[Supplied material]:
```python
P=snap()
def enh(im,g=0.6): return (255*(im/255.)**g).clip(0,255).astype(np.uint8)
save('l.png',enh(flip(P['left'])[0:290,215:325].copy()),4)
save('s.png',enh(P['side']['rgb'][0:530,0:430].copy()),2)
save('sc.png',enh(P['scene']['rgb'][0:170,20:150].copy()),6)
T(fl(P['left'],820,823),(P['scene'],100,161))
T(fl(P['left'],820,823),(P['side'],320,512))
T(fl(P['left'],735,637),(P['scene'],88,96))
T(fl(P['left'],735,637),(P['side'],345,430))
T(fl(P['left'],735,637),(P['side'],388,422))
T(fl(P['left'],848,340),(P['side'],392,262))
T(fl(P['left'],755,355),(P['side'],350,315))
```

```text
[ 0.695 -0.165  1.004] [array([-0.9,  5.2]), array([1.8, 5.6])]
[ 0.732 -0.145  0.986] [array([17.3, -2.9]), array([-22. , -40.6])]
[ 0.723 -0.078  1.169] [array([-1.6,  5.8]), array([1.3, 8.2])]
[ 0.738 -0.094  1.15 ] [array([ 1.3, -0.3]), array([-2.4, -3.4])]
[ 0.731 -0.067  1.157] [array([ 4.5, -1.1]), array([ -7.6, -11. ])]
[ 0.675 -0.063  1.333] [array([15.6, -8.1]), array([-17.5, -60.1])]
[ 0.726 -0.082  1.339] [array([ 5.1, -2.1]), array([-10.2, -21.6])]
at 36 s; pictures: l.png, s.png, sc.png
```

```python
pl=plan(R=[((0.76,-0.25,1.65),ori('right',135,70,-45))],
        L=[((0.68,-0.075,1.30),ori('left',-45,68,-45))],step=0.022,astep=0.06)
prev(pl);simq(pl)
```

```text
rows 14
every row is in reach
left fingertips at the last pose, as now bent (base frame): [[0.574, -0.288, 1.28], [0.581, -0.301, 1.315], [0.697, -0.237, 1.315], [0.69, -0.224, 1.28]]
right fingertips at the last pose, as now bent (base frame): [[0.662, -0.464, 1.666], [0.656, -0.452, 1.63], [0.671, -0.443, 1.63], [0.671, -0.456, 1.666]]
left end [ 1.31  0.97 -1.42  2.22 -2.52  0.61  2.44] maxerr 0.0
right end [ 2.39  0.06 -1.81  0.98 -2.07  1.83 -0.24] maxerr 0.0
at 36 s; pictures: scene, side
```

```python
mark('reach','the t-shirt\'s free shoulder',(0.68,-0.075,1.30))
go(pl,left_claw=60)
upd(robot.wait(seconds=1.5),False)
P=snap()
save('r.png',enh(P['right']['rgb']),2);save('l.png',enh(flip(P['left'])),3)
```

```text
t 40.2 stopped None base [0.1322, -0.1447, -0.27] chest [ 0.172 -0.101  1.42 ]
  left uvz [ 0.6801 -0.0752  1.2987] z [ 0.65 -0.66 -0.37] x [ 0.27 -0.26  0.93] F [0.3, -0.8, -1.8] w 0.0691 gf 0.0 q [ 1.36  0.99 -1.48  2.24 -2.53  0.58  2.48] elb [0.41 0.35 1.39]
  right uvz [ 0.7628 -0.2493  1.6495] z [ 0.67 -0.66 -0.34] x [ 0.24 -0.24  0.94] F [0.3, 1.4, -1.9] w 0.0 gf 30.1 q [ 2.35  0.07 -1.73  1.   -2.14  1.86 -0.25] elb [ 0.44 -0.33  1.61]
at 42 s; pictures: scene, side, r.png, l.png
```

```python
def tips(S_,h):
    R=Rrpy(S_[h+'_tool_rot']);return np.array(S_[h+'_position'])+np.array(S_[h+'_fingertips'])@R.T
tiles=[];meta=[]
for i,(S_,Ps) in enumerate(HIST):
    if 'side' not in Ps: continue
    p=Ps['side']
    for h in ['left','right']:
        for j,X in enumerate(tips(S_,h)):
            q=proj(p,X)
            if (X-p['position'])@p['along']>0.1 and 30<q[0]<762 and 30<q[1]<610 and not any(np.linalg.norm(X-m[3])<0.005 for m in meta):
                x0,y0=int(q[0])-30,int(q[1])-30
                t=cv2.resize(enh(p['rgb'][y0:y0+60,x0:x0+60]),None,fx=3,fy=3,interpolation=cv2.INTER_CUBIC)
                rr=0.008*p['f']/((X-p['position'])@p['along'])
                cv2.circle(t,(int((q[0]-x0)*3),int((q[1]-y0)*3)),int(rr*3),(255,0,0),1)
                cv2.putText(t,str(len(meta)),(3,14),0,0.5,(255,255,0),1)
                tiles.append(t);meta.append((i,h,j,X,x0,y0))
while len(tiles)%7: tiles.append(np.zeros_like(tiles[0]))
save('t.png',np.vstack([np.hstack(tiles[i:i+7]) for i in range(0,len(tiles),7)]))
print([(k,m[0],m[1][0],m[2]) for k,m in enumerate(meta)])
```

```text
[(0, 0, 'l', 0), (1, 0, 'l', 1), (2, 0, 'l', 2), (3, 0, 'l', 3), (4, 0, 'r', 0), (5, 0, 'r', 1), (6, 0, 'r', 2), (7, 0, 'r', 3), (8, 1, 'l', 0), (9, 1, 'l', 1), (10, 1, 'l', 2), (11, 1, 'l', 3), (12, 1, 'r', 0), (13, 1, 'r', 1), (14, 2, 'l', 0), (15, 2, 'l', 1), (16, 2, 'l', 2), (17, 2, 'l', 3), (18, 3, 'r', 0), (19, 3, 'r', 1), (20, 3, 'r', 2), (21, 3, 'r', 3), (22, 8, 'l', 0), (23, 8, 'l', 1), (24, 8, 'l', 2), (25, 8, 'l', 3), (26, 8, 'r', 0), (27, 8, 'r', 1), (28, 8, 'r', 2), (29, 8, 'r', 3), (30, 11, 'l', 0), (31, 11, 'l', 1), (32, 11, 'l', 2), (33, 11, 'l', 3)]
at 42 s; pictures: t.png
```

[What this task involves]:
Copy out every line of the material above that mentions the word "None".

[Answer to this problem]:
t 40.2 stopped None base [0.1322, -0.1447, -0.27] chest [ 0.172 -0.101  1.42 ]
                t=cv2.resize(enh(p['rgb'][y0:y0+60,x0:x0+60]),None,fx=3,fy=3,interpolation=cv2.INTER_CUBIC)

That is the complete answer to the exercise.